Carmina y amén

Mientras veo Carmina y amén, que es la continuación que hubiesen firmado los mismísimos Azcona y Berlanga para Carmina o revienta, vuelvo a extrañarme de que sean los catalanes los primeros españoles que se consideren tan distintos del resto como para proclamar su independencia. Vistos desde Invernalia, los catalanes no parecen muy distintos del resto de peninsulares norteños. Tienen su propio idioma, y su propia cultura, y al Barça como ejército desarmado que les va ganando las batallas de la identidad, pero en cuestiones de carácter, de idiosincrasia, un habitante de Tarragona y uno de León podrían intercambiarse los papeles y no sentirse extraños entre el nuevo paisanaje. Los andaluces, en cambio, vistos desde la distancia de dos mesetas interminables, sí que parecen habitantes de un país diferente. La dominación secular de los musulmanes forjó allí un modo de ser diferente y difícilmente exportable. Más arriba del Tajo, la morisma sólo se aventuraba en la rapiña; más arriba del Duero, apenas quedan vestigios de su presencia. Para bien o para mal, nosotros, los del norte, seguimos siendo unos visigodos de tomo y lomo.

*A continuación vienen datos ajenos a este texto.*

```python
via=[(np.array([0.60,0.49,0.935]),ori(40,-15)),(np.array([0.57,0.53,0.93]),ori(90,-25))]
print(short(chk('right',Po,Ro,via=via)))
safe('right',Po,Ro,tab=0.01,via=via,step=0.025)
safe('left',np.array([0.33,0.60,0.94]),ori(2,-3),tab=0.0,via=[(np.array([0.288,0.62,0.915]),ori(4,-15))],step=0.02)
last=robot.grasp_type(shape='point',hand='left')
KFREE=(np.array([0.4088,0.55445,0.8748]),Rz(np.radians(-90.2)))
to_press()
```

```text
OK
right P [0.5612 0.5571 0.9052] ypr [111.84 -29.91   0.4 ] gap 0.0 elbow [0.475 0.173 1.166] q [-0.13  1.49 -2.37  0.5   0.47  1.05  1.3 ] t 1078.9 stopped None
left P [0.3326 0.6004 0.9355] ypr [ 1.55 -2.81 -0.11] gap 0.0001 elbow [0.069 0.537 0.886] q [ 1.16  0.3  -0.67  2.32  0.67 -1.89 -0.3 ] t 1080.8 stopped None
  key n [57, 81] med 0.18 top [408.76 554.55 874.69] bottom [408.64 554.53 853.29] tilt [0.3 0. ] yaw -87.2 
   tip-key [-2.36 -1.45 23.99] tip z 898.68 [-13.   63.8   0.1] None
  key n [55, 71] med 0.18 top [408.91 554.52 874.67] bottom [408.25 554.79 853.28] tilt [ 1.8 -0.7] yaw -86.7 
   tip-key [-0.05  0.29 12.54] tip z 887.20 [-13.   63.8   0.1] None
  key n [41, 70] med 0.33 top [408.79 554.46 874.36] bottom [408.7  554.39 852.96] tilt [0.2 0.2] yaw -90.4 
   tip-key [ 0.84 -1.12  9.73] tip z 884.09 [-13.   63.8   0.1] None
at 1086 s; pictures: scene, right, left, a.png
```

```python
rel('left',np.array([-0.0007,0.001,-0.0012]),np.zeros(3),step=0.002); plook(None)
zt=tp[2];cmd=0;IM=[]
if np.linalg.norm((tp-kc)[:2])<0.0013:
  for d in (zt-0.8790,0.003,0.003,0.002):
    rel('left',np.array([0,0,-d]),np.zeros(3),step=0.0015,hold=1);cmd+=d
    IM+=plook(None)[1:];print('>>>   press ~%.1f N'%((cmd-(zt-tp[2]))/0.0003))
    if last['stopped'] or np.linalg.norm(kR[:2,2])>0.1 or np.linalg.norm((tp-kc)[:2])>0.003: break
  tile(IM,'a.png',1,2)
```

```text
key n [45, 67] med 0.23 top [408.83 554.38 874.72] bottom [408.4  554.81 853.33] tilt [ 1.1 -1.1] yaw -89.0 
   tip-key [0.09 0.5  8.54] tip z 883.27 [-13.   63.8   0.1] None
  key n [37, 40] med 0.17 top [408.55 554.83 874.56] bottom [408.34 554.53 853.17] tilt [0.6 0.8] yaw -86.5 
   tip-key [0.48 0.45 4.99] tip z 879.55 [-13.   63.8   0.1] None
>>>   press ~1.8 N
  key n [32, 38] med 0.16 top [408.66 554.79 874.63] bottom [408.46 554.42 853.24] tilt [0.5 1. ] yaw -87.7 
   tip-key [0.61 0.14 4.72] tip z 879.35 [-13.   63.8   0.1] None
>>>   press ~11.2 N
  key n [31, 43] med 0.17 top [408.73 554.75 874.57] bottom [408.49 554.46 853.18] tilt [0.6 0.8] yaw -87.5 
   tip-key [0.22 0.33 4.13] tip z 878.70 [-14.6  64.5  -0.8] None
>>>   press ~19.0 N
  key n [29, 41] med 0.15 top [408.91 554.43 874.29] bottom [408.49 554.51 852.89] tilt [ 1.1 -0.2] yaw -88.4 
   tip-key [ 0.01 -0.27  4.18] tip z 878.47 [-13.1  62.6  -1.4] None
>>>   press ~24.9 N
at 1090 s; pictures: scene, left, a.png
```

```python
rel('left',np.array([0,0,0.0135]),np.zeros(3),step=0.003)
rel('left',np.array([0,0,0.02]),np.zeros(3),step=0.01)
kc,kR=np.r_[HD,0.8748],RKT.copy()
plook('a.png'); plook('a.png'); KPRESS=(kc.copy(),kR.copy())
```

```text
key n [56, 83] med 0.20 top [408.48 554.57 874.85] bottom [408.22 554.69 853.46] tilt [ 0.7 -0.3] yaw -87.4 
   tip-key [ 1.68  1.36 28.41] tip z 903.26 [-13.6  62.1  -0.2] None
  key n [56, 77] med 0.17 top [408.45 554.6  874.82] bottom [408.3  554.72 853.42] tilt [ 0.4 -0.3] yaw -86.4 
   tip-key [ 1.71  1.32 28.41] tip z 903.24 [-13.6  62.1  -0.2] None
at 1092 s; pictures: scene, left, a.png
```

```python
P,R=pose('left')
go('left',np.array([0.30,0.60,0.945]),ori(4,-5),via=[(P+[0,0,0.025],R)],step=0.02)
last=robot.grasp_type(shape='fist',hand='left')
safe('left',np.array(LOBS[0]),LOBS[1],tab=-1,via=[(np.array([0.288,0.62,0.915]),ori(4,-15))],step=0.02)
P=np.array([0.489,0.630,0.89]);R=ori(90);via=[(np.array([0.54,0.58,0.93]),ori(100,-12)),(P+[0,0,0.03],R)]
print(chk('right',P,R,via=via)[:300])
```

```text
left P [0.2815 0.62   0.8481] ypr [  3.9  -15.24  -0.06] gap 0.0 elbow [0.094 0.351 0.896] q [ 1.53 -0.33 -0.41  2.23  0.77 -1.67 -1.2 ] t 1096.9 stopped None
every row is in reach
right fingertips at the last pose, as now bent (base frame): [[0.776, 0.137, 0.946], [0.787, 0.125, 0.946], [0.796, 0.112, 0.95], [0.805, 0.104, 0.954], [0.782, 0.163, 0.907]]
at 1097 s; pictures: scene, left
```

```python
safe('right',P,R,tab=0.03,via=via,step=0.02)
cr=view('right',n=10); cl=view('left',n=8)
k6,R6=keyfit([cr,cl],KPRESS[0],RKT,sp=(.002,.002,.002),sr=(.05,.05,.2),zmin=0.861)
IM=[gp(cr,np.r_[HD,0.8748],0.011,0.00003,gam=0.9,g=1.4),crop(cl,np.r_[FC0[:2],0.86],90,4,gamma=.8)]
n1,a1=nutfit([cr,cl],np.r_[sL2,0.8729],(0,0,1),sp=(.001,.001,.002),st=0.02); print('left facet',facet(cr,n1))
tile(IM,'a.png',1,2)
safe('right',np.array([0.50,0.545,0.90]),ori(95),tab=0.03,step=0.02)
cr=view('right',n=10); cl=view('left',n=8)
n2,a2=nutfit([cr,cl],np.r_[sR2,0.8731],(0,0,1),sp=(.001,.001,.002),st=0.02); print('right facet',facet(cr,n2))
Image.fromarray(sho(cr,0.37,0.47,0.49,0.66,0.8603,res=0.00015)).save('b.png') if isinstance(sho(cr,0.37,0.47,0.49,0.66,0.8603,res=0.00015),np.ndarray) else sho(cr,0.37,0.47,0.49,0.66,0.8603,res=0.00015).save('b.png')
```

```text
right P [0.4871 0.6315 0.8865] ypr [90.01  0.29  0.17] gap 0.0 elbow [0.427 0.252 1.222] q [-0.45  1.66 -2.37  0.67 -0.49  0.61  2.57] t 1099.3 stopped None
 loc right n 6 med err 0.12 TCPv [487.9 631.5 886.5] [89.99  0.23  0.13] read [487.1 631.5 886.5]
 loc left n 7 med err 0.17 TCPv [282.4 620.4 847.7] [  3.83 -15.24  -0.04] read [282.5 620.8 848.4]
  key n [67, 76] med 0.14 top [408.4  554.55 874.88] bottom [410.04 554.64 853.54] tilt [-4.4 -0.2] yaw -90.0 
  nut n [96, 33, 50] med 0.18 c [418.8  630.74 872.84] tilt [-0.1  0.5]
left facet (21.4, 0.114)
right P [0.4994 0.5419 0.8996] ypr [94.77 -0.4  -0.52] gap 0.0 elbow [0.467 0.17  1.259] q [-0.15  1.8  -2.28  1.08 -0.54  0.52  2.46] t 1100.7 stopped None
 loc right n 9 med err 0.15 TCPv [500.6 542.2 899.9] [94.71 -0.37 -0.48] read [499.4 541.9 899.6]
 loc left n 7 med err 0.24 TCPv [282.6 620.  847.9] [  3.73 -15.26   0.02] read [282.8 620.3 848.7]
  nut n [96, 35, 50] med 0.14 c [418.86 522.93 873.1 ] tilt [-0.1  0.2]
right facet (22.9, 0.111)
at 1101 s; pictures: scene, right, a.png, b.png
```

            Ni mejores ni peores, los andaluces parecen regirse por una filosofía distinta de la vida. Uno recuerda, de los tiempos que vivió en Toledo e hizo amistad con gentes de Granada igualmente exiliadas, que a veces coincidíamos con Los Morancos puestos en la televisión, y mientras ellos se partían el culo de risa, uno, desde su pose de castellano viejo y adusto, les miraba con cara de palo sin comprender nada. "Hostia, tú, es que lo clavan", me decían seseando o ceceando, que ya no me acuerdo. Los Morancos clavaban la idiosincrasia, claro, pero es que yo, esa idiosincrasia, jamás la vi en mi terruño de Invernalia. Los Morancos, para mí, eran como humoristas venidos de otro planeta que contaran y parodiaran las cosas particulares de allí. Del mismo modo, mis amigos, con los ojos inundados por la descojonación, me miraban sin entender mi sonrisilla claramente forzada, mi indiferencia septentrional por el humor incuestionable de Omaíta y demás fauna del vecindario. Ahí empecé a comprender que siendo compatriotas del mismo pasaporte, pertenecíamos, en realidad, a dos países muy distintos. Lo de Los Morancos, obviamente, sólo es una anécdota que yo cuento aquí para hacerme entender. Pero ustedes, que los conocen, y que también conocen las aventuras y desventuras de Carmina, me entienden.